In D’Oench, Duhme & Co. v. Federal Deposit Insurance Corporation, 315 U.S. 447, 62 S.Ct. 676, 86 L.Ed. 477, the Supreme Court held that an accommodation note, given to a bank to enable it to carry the note in its assets instead of the defaulted bond which the maker of the note had sold to the bank, was enforceable by the FDIC which made a loan to the bank and which had acquired the accommodation note as part of the collateral securing the loan.

In Reconstruction Finance Corporation v.

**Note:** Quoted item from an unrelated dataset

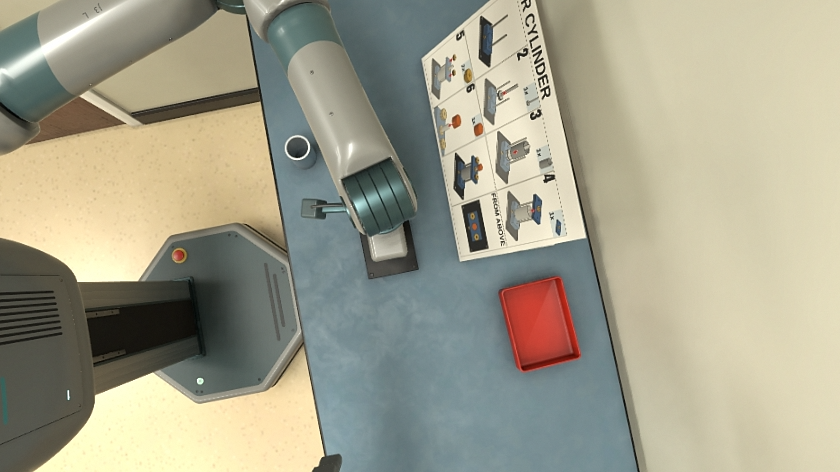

McCormick, 7 Cir., 102 F.2d. 305, this Court held that a loan by the RFC to a bank was not void although the loan was made in violation of 15 U.S.C.A. § 605d, which prohibited loans by the RFC to financial institutions with officers or directors who were also directors of the RFC. This Court, after reviewing many decisions, there said, 102 F.2d at page 322: “The rule which runs through all of these decisions is this, — Contracts made in violation of prohibitions of statutes similar to section 207 (Section 605(d)) are not void.”

We must hold here that the $11,000 loan to Dorsey, although secured by shares of the bank’s capital stock in violation of 12 U.S.C.A. § 83, was not void but was-enforceable. It was, therefore, proper that this amount and the interest thereon were-included by the RFC in its account against. Dorsey.

The second issue presented by Dorsey-involved the payment of principal and interest on the note for $5,689.71 by the application by the RFC of the proceeds of the collateral deposited on the $85,000 note. Dorsey contends (1) that the $5,000 note was barred by the statute of limitations,, and (2) that he never authorized the application of the proceeds of the collateral to the payment of this note. It is true that the statute of limitations had run on this note before this action was commenced and it is also true that the plaintiff’s collateral had all been deposited on the $85,000 note.